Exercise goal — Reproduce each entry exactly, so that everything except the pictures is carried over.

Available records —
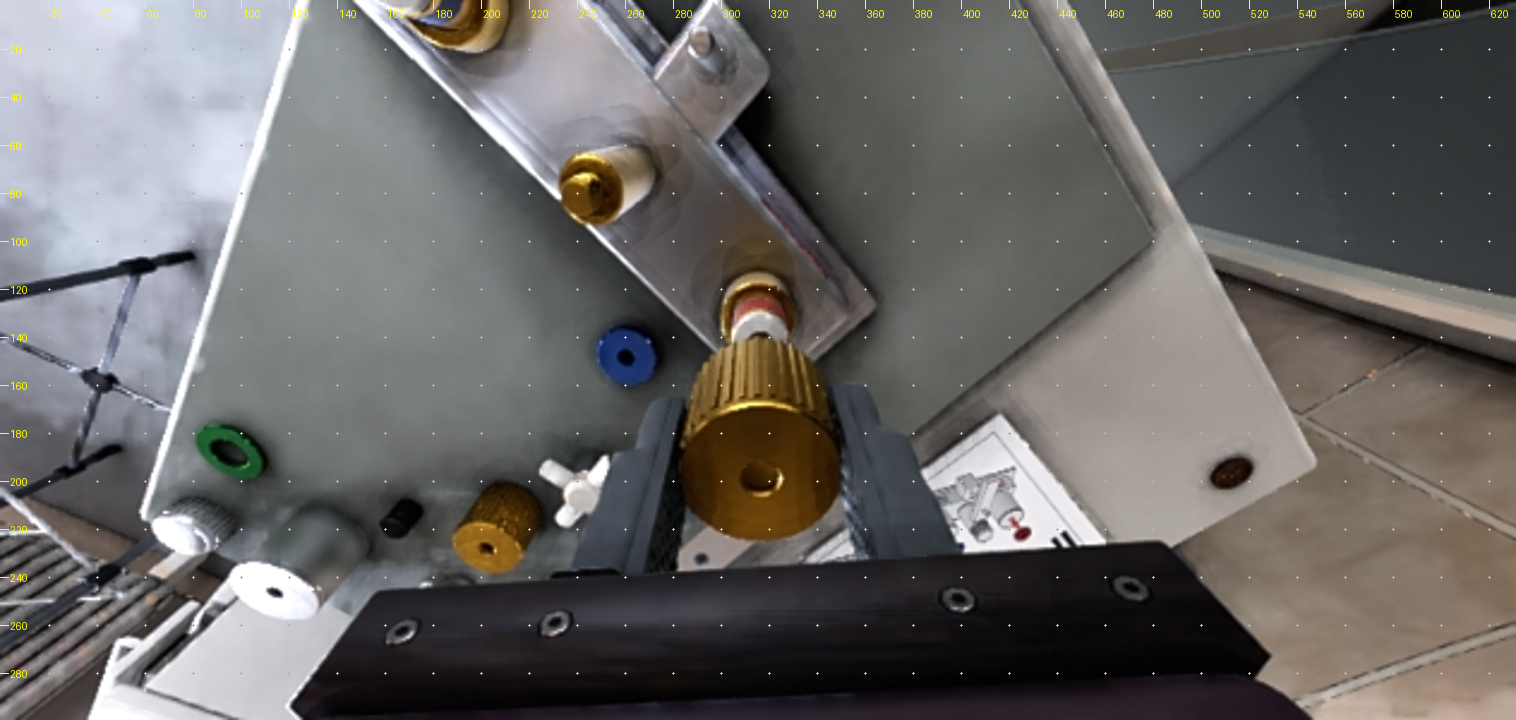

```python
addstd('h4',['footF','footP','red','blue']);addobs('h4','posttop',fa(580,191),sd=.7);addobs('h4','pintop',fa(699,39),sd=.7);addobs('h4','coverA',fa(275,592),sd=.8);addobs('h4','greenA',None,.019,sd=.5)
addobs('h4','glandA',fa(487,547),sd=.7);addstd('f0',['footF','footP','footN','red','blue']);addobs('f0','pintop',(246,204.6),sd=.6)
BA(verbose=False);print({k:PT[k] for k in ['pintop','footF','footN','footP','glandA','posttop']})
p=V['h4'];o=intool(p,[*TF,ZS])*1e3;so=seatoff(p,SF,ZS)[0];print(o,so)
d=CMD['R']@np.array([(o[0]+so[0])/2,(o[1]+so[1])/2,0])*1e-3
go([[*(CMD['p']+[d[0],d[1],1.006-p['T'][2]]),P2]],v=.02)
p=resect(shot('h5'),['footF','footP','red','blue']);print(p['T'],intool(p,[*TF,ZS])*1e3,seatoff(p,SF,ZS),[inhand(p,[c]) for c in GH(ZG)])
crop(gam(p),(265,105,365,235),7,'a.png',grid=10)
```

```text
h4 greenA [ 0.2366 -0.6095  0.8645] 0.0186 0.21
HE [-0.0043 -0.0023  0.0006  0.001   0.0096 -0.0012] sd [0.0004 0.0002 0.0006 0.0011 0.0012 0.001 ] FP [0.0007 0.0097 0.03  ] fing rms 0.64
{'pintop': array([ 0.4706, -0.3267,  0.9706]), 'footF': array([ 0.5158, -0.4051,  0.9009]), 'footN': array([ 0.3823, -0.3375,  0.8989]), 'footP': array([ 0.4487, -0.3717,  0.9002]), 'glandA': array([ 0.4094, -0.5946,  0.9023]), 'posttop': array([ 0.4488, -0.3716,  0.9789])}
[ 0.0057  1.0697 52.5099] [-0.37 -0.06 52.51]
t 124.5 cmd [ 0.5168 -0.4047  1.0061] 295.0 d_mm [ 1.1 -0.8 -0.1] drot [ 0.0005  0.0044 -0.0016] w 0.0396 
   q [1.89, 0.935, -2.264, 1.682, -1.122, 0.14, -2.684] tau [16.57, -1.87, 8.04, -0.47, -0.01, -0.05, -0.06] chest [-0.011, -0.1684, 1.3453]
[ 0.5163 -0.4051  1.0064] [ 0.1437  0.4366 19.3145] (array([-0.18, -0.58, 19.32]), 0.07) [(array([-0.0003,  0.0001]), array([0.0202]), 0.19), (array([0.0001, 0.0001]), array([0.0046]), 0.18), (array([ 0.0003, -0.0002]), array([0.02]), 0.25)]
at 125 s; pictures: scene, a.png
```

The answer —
```python
addstd('h4',['footF','footP','red','blue']);addobs('h4','posttop',fa(580,191),sd=.7);addobs('h4','pintop',fa(699,39),sd=.7);addobs('h4','coverA',fa(275,592),sd=.8);addobs('h4','greenA',None,.019,sd=.5)
addobs('h4','glandA',fa(487,547),sd=.7);addstd('f0',['footF','footP','footN','red','blue']);addobs('f0','pintop',(246,204.6),sd=.6)
BA(verbose=False);print({k:PT[k] for k in ['pintop','footF','footN','footP','glandA','posttop']})
p=V['h4'];o=intool(p,[*TF,ZS])*1e3;so=seatoff(p,SF,ZS)[0];print(o,so)
d=CMD['R']@np.array([(o[0]+so[0])/2,(o[1]+so[1])/2,0])*1e-3
go([[*(CMD['p']+[d[0],d[1],1.006-p['T'][2]]),P2]],v=.02)
p=resect(shot('h5'),['footF','footP','red','blue']);print(p['T'],intool(p,[*TF,ZS])*1e3,seatoff(p,SF,ZS),[inhand(p,[c]) for c in GH(ZG)])
crop(gam(p),(265,105,365,235),7,'a.png',grid=10)
```

```text
h4 greenA [ 0.2366 -0.6095  0.8645] 0.0186 0.21
HE [-0.0043 -0.0023  0.0006  0.001   0.0096 -0.0012] sd [0.0004 0.0002 0.0006 0.0011 0.0012 0.001 ] FP [0.0007 0.0097 0.03  ] fing rms 0.64
{'pintop': array([ 0.4706, -0.3267,  0.9706]), 'footF': array([ 0.5158, -0.4051,  0.9009]), 'footN': array([ 0.3823, -0.3375,  0.8989]), 'footP': array([ 0.4487, -0.3717,  0.9002]), 'glandA': array([ 0.4094, -0.5946,  0.9023]), 'posttop': array([ 0.4488, -0.3716,  0.9789])}
[ 0.0057  1.0697 52.5099] [-0.37 -0.06 52.51]
t 124.5 cmd [ 0.5168 -0.4047  1.0061] 295.0 d_mm [ 1.1 -0.8 -0.1] drot [ 0.0005  0.0044 -0.0016] w 0.0396 
   q [1.89, 0.935, -2.264, 1.682, -1.122, 0.14, -2.684] tau [16.57, -1.87, 8.04, -0.47, -0.01, -0.05, -0.06] chest [-0.011, -0.1684, 1.3453]
[ 0.5163 -0.4051  1.0064] [ 0.1437  0.4366 19.3145] (array([-0.18, -0.58, 19.32]), 0.07) [(array([-0.0003,  0.0001]), array([0.0202]), 0.19), (array([0.0001, 0.0001]), array([0.0046]), 0.18), (array([ 0.0003, -0.0002]), array([0.02]), 0.25)]
at 125 s; pictures: scene, a.png
```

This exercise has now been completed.